Je vais examiner ces trois images l’une après l’autre, en commençant,
comme le fait l’Étranger d’Élée, par le sophiste. Cependant, avant de faire ce
qu’il fait: me demander “ce que cela peut bien être”, je voudrais passer par une
question préalable. Car les Dialogues qui précèdent la République peuvent se
lire comme autant de tentatives, de la part de Platon, pour résoudre ce problème:
comment rendre évidente la différence du philosophe, ou encore: comment
faire reconnaître un philosophe à qui ne l’est pas soi-même? Cet homme “tout
à fait philosophe” qu’est l’Étranger d’Élée, pose ses questions sous une forme
définitionnelle. Mais avant d’arriver dans le Sophiste à cette formulation, Platon
avait dû affronter une autre difficulté: puisque les dieux n’ont pas donné aux
philosophes la grâce (kharis) de se montrer aux autres tels qu’ils sont, par quel
moyen rendre leur différence manifeste même à ceux qui ne la comprennent
pas? Ce moyen, c’est l’incarnation du philosophe dans le personnage de Socrate.

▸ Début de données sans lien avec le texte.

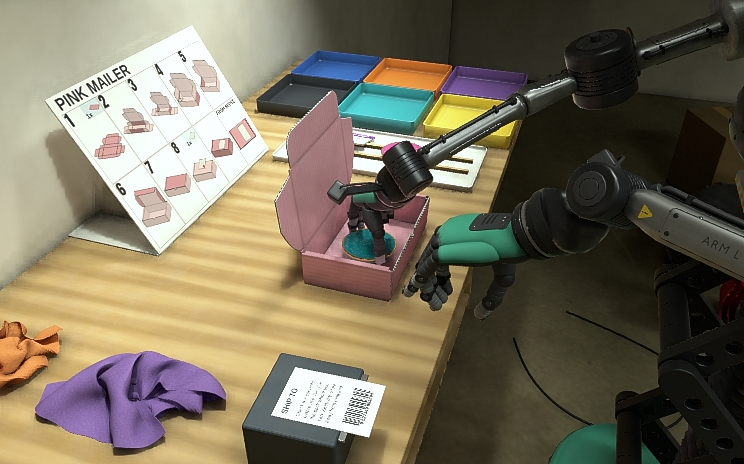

En construisant son Socrate, Platon donne à la philosophie sa manifestation, et
plus encore sa séduction – séduction ambiguë, dangereuse, puisqu’elle peut
être considérée aussi bien comme une entreprise de perversion que comme
une voie de conversion (epistrophè). Avec un Socrate toujours montré en action,
mais jamais nommé philosophe, Platon nous a légué une figure qui n’a plus
jamais cessé de hanter la philosophie, et qui fonctionne aussi bien comme sa
bonne que sa mauvaise conscience.
Comme toute image, elle est à interpréter, car elle est solidaire d’une
ou plutôt de plusieurs perspectives. C’est d’elle que je vais partir.